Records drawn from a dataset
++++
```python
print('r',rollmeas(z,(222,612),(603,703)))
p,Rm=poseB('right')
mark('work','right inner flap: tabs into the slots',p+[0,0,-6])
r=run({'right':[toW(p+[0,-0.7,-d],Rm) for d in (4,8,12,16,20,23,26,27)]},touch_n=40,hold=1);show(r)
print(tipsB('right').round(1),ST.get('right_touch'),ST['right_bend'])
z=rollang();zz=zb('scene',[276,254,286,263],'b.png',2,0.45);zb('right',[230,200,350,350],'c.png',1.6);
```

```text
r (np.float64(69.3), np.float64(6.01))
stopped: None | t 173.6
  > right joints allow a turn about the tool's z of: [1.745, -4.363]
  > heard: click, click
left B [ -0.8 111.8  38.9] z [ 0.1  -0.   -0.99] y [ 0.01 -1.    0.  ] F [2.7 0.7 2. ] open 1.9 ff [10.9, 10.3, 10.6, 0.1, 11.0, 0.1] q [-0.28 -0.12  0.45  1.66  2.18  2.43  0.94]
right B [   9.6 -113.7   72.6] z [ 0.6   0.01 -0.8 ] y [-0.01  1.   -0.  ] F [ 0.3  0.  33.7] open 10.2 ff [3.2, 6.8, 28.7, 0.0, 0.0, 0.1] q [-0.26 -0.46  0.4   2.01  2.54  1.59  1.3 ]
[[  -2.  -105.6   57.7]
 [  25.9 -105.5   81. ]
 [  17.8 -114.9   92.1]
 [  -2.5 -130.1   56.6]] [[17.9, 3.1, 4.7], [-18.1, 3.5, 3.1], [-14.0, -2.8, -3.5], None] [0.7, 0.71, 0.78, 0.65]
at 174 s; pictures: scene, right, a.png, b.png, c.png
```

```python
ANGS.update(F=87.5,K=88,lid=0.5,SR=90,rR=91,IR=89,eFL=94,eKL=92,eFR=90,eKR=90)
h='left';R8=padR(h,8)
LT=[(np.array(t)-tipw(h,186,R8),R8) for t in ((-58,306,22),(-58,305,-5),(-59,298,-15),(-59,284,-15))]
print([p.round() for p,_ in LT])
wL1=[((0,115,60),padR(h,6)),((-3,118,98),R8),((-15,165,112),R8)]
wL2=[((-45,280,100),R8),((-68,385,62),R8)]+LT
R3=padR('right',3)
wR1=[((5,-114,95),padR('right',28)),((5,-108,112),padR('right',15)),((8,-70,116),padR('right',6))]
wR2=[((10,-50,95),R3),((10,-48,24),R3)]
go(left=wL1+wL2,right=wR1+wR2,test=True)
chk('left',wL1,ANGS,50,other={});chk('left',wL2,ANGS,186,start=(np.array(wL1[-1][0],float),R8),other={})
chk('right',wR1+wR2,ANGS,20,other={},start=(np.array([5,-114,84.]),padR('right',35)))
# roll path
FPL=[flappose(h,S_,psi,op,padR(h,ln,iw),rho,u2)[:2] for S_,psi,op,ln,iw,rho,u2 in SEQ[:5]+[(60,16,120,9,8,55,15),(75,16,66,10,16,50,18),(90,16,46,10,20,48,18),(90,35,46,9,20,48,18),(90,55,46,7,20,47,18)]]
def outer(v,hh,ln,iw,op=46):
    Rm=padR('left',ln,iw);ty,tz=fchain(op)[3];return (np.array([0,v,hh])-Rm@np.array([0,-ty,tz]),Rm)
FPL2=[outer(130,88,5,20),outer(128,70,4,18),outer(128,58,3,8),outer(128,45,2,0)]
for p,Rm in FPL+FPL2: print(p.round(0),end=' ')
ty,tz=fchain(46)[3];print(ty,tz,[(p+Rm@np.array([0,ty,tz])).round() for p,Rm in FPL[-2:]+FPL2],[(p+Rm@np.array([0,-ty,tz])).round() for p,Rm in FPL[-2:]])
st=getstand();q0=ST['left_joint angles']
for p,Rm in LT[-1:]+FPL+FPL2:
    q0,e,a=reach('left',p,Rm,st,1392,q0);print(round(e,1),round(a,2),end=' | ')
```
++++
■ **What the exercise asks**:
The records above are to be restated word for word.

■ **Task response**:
```python
print('r',rollmeas(z,(222,612),(603,703)))
p,Rm=poseB('right')
mark('work','right inner flap: tabs into the slots',p+[0,0,-6])
r=run({'right':[toW(p+[0,-0.7,-d],Rm) for d in (4,8,12,16,20,23,26,27)]},touch_n=40,hold=1);show(r)
print(tipsB('right').round(1),ST.get('right_touch'),ST['right_bend'])
z=rollang();zz=zb('scene',[276,254,286,263],'b.png',2,0.45);zb('right',[230,200,350,350],'c.png',1.6);
```

```text
r (np.float64(69.3), np.float64(6.01))
stopped: None | t 173.6
  > right joints allow a turn about the tool's z of: [1.745, -4.363]
  > heard: click, click
left B [ -0.8 111.8  38.9] z [ 0.1  -0.   -0.99] y [ 0.01 -1.    0.  ] F [2.7 0.7 2. ] open 1.9 ff [10.9, 10.3, 10.6, 0.1, 11.0, 0.1] q [-0.28 -0.12  0.45  1.66  2.18  2.43  0.94]
right B [   9.6 -113.7   72.6] z [ 0.6   0.01 -0.8 ] y [-0.01  1.   -0.  ] F [ 0.3  0.  33.7] open 10.2 ff [3.2, 6.8, 28.7, 0.0, 0.0, 0.1] q [-0.26 -0.46  0.4   2.01  2.54  1.59  1.3 ]
[[  -2.  -105.6   57.7]
 [  25.9 -105.5   81. ]
 [  17.8 -114.9   92.1]
 [  -2.5 -130.1   56.6]] [[17.9, 3.1, 4.7], [-18.1, 3.5, 3.1], [-14.0, -2.8, -3.5], None] [0.7, 0.71, 0.78, 0.65]
at 174 s; pictures: scene, right, a.png, b.png, c.png
```

```python
ANGS.update(F=87.5,K=88,lid=0.5,SR=90,rR=91,IR=89,eFL=94,eKL=92,eFR=90,eKR=90)
h='left';R8=padR(h,8)
LT=[(np.array(t)-tipw(h,186,R8),R8) for t in ((-58,306,22),(-58,305,-5),(-59,298,-15),(-59,284,-15))]
print([p.round() for p,_ in LT])
wL1=[((0,115,60),padR(h,6)),((-3,118,98),R8),((-15,165,112),R8)]
wL2=[((-45,280,100),R8),((-68,385,62),R8)]+LT
R3=padR('right',3)
wR1=[((5,-114,95),padR('right',28)),((5,-108,112),padR('right',15)),((8,-70,116),padR('right',6))]
wR2=[((10,-50,95),R3),((10,-48,24),R3)]
go(left=wL1+wL2,right=wR1+wR2,test=True)
chk('left',wL1,ANGS,50,other={});chk('left',wL2,ANGS,186,start=(np.array(wL1[-1][0],float),R8),other={})
chk('right',wR1+wR2,ANGS,20,other={},start=(np.array([5,-114,84.]),padR('right',35)))
# roll path
FPL=[flappose(h,S_,psi,op,padR(h,ln,iw),rho,u2)[:2] for S_,psi,op,ln,iw,rho,u2 in SEQ[:5]+[(60,16,120,9,8,55,15),(75,16,66,10,16,50,18),(90,16,46,10,20,48,18),(90,35,46,9,20,48,18),(90,55,46,7,20,47,18)]]
def outer(v,hh,ln,iw,op=46):
    Rm=padR('left',ln,iw);ty,tz=fchain(op)[3];return (np.array([0,v,hh])-Rm@np.array([0,-ty,tz]),Rm)
FPL2=[outer(130,88,5,20),outer(128,70,4,18),outer(128,58,3,8),outer(128,45,2,0)]
for p,Rm in FPL+FPL2: print(p.round(0),end=' ')
ty,tz=fchain(46)[3];print(ty,tz,[(p+Rm@np.array([0,ty,tz])).round() for p,Rm in FPL[-2:]+FPL2],[(p+Rm@np.array([0,-ty,tz])).round() for p,Rm in FPL[-2:]])
st=getstand();q0=ST['left_joint angles']
for p,Rm in LT[-1:]+FPL+FPL2:
    q0,e,a=reach('left',p,Rm,st,1392,q0);print(round(e,1),round(a,2),end=' | ')
```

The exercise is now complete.